- Born: 17 November 1936 (age 89) Mukden, Manchukuo (present day Shenyang, China)
- Occupation: Actor
- Years active: 1955–present

= Hisashi Igawa =

Japanese actor (born 1936)

Hisashi Igawa (井川比佐志; born 17 November 1936) is a Japanese actor who has appeared in such films as Akira Kurosawa's Dodesukaden, Ran and Madadayo.
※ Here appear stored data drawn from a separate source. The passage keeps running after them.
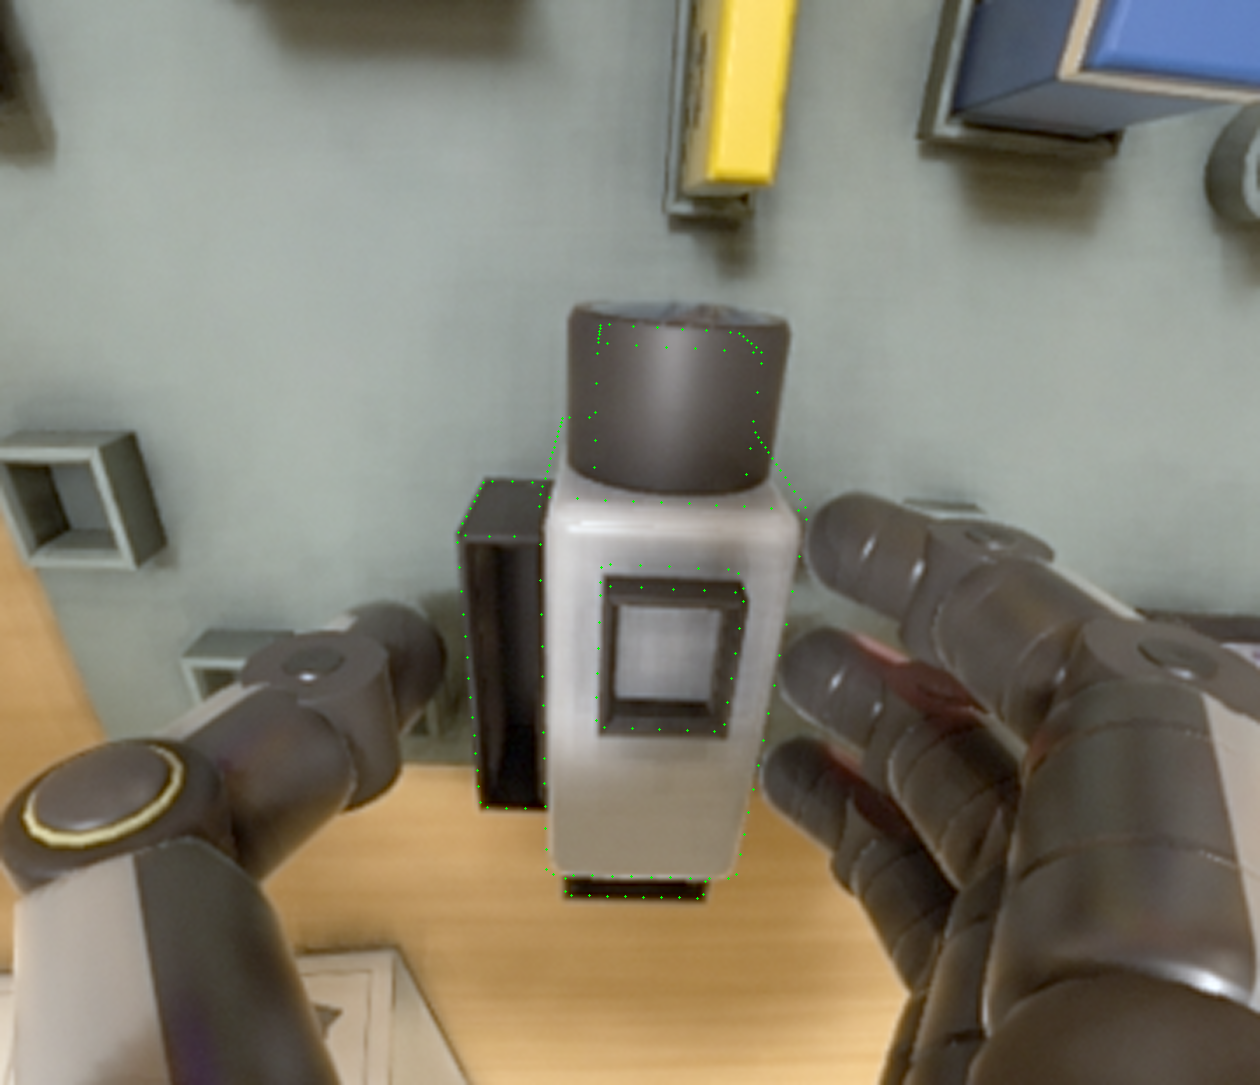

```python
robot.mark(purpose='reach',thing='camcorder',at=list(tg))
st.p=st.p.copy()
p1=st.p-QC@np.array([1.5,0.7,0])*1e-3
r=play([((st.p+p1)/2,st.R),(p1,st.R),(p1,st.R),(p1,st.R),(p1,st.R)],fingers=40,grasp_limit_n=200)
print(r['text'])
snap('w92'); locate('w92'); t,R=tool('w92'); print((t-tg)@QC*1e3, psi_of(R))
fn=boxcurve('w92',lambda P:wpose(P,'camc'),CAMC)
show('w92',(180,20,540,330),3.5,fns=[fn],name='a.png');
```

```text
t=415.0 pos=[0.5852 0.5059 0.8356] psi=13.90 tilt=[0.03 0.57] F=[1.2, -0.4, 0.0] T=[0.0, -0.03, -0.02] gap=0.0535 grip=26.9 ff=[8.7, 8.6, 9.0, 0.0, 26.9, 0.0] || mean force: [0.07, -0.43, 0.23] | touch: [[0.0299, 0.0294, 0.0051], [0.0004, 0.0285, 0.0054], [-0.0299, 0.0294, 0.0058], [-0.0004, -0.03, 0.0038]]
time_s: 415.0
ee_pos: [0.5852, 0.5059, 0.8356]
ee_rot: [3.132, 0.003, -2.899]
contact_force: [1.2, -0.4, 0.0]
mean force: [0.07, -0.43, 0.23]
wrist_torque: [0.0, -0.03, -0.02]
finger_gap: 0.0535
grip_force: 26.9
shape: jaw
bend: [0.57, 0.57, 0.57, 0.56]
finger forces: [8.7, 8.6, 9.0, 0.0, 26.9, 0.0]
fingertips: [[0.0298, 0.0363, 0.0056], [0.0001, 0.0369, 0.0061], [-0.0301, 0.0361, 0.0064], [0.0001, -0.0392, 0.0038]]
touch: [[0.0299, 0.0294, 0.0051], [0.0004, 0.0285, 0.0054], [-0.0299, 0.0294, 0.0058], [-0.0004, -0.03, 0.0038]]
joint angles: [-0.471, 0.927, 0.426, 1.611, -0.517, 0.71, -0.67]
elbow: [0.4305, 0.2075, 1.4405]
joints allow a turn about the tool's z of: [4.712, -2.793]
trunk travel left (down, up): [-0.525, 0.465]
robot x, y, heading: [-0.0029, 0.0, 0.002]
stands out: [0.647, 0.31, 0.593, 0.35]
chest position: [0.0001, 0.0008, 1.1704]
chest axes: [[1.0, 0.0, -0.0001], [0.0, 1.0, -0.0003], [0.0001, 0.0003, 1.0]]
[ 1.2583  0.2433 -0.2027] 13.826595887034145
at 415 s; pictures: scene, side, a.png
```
He starred in Abe Kōbō's production of The Man Who Turned Into A Stick, a surrealist play, in 1969.

==Selected filmography==

===Film===

| Year | Film | Role | Notes | Ref. |
| 1962 | Harakiri | Retainer |  |  |
| Pitfall | A miner | Lead role |  |
| 1966 | The Face of Another | Man with Mole |  |  |
| Zatoichi's Pilgrimage | Eigoro |  |  |
| 1969 | Goyokin | Takeuchi Shinjiro |  |  |
| 1970 | Where Spring Comes Late | Seiichi Kazami |  |  |
| Dodes'ka-den | Masuo Masuda |  |  |
| Tora-san's Runaway | Tsuyoshi Kimura |  |  |
| 1972 | Summer Soldiers |  |  |
| 1975 | The Fossil | Funazu |  |  |
| The Gate of Youth | Park |  |
| 1976 | Fumō Chitai |  |  |  |
| 1977 | The Far Road |  |  |  |
| 1978 | Double Suicide of Sonezaki |  |  |  |
| 1979 | Gassan | Iwazo |  |  |
| 1985 | Ran | Shuri Kurogane |  |  |
| Tampopo | Running Man |  |  |
| 1986 | Lost in the Wilderness | Osamu Uemura |  |  |
| 1987 | Hachiko Monogatari | Maekawa |  |  |
| 1988 | Tokyo: The Last Megalopolis | Ryokichi Tagami |  |  |
| 1990 | Dreams | Nuclear Plant Worker |  |  |
| Boiling Point | Otomo |  |  |
| 1991 | Rhapsody in August | Tadao |  |  |
| 1992 | Luminous Moss | prosecutor |  |  |
| 1993 | Madadayo | Takayama |  |  |
| 1998 | Bullet Ballet | Kudo |  |  |
| 2000 | After the Rain | Kihei Ishiyama |  |  |
| 2002 | Letters from the Mountains |  |  |  |
| 2004 | Half a Confession | Keiichi Fujibayashi |  |  |
| 2005 | Yamato | The Chairman |  |  |
| 2006 | The Professor's Beloved Equation | Housekeeper Agent |  |  |
| 2009 | Mt. Tsurugidake | Nagamaru Saeki |  |  |
| 2010 | Villain |  |  |  |
| 2015 | Have a Song on Your Lips |  |  |  |
| 2022 | The Pass: Last Days of the Samurai |  |  |  |

===Television===

| Year | Title | Role | Notes | Ref. |
|---|---|---|---|---|
| 1983 | Tokugawa Ieyasu | Okuhara Shinjūrō | Taiga drama |  |

==Honours==
- Medal with Purple Ribbon (2002)
- Order of the Rising Sun, 4th Class, Gold Rays with Rosette (2008)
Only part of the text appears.